Regulating competing supramolecular interactions using Ligand concentration.

The complexity of biomol. systems inevitably leads to a degree of competition between the noncovalent interactions involved. However, the outcome of biol. processes is generally very well-defined often due to the competition of these interactions. In contrast, specificity in synthetic supramol. systems is usually based on the presence of a min. set of alternative assembly pathways. While the latter might simplify the system, it prevents the selection of specific structures and thereby limits the adaptivity of the system. Therefore, artificial systems contg. competing interactions are vital to stimulate the development of more adaptive and lifelike synthetic systems. Here, we present a detailed study on the self-assembly behavior of a C2v-sym. tritopic mol., functionalized with three self-complementary ureidopyrimidinone (UPy) motifs. Due to a shorter linker connecting one of these UPys, two types of cycles with different stabilities can be formed, which subsequently dimerize intermolecularly via the third UPy.
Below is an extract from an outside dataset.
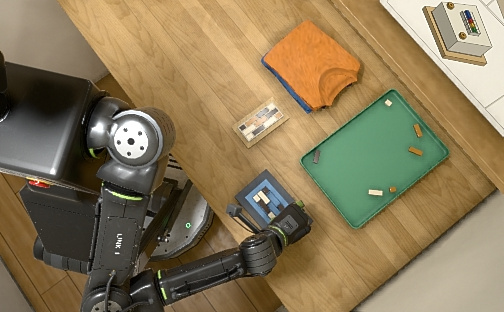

The UPy complementary 2,7-diamido-1,8-naphthyridine (NaPy) motif was gradually added to this mixt. in order to examine its effect on the cycle distribution. As a result of the C2v-symmetry of the tritopic UPy, together with small differences in binding strength, the cycle ratio can be regulated by altering the concn. of NaPy. We show that this ratio can be increased to an extent where one type of cycle is formed almost exclusively.